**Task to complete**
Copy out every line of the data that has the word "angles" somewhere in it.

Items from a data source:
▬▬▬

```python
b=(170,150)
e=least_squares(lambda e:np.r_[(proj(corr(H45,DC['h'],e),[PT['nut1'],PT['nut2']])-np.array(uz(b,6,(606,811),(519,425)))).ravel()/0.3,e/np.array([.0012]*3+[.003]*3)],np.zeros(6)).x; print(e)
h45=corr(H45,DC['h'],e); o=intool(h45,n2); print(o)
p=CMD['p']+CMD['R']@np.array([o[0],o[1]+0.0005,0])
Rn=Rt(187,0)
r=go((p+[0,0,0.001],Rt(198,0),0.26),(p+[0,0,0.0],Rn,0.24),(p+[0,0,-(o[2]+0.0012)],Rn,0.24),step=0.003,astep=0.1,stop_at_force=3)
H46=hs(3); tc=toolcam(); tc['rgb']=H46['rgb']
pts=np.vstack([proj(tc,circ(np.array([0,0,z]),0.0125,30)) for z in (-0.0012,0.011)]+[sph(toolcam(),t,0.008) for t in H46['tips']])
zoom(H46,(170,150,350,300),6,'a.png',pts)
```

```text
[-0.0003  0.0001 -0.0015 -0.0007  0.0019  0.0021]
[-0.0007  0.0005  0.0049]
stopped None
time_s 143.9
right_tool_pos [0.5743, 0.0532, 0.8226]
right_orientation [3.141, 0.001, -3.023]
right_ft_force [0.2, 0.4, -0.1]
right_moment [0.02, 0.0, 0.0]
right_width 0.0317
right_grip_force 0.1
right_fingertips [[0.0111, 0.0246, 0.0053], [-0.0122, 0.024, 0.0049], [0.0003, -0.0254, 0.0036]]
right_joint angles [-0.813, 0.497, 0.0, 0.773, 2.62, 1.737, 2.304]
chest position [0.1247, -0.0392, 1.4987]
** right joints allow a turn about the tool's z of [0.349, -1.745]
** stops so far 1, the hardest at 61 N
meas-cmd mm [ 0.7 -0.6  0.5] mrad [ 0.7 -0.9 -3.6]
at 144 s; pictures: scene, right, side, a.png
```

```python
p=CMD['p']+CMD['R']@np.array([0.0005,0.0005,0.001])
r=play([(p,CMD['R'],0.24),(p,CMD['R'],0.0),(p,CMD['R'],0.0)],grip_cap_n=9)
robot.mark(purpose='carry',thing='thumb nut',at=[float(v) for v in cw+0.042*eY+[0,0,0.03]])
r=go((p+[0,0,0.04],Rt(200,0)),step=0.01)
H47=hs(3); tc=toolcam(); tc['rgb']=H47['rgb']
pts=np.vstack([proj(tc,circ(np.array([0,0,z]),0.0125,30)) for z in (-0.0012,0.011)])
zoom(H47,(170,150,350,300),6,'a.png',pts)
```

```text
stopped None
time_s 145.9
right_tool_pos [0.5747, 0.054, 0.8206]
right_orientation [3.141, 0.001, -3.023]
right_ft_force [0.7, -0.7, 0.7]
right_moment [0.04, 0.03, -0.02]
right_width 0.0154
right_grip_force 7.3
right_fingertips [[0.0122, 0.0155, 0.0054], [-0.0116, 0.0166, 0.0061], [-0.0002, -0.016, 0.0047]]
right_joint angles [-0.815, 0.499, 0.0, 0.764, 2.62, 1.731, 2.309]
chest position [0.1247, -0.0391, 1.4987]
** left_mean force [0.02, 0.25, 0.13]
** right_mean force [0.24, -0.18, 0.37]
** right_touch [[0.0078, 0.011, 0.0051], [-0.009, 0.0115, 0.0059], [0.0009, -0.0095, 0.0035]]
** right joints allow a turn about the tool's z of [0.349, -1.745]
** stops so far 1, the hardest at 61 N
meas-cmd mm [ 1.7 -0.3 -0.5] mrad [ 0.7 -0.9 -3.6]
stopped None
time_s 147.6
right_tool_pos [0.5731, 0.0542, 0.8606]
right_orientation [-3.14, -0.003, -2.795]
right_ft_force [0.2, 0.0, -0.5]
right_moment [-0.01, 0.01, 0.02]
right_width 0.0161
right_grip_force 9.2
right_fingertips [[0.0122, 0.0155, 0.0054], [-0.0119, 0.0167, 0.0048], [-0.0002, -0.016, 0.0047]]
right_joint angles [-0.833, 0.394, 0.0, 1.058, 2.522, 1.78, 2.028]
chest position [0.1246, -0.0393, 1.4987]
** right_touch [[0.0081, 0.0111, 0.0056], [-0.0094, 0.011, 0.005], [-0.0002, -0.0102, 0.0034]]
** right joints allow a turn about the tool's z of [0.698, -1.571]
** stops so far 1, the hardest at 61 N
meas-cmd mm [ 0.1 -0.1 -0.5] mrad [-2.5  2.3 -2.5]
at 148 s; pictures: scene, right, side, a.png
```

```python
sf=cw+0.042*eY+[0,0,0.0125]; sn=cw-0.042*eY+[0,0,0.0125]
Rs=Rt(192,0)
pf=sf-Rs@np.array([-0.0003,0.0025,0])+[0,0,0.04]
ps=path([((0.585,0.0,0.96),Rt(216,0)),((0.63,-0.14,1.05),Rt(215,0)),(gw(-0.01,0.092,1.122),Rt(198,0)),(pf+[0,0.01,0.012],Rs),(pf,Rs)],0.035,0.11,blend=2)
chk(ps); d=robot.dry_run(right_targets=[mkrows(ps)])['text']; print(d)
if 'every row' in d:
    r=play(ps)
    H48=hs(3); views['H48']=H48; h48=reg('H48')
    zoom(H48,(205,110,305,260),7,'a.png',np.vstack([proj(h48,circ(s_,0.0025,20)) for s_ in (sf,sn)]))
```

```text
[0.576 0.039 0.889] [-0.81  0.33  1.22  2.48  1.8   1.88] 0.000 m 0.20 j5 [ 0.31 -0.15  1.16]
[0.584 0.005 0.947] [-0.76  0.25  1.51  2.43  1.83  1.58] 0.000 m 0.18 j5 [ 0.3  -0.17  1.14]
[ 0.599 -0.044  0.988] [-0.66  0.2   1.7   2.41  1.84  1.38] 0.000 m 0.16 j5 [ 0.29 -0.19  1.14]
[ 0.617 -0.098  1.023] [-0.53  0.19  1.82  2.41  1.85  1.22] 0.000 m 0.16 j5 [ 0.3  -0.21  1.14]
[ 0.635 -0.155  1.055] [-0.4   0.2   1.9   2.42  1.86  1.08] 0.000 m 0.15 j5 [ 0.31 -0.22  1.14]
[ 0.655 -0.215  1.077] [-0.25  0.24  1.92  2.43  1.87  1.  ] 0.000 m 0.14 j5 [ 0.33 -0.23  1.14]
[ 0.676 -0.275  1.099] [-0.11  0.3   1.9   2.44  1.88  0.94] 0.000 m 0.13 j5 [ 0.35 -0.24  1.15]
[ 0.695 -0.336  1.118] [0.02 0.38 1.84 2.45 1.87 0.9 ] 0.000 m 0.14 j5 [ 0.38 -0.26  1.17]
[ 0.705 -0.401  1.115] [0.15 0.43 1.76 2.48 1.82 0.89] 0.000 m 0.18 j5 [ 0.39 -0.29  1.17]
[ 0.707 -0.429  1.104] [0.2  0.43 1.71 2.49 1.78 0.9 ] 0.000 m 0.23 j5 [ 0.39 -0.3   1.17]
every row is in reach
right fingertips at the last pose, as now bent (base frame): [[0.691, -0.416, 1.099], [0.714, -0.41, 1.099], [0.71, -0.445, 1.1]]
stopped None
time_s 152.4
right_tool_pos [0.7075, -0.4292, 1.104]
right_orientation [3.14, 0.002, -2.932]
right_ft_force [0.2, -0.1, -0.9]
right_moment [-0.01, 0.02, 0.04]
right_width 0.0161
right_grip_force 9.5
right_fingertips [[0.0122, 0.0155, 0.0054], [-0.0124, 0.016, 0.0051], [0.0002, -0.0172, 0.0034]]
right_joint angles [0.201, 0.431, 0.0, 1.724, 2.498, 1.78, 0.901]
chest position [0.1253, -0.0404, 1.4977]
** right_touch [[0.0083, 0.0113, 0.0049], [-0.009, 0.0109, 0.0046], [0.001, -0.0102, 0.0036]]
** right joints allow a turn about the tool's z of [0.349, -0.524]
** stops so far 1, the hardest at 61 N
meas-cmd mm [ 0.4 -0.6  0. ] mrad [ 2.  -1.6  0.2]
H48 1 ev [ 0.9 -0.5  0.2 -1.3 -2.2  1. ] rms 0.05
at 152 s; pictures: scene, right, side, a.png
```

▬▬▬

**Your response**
right_joint angles [-0.813, 0.497, 0.0, 0.773, 2.62, 1.737, 2.304]
right_joint angles [-0.815, 0.499, 0.0, 0.764, 2.62, 1.731, 2.309]
right_joint angles [-0.833, 0.394, 0.0, 1.058, 2.522, 1.78, 2.028]
right_joint angles [0.201, 0.431, 0.0, 1.724, 2.498, 1.78, 0.901]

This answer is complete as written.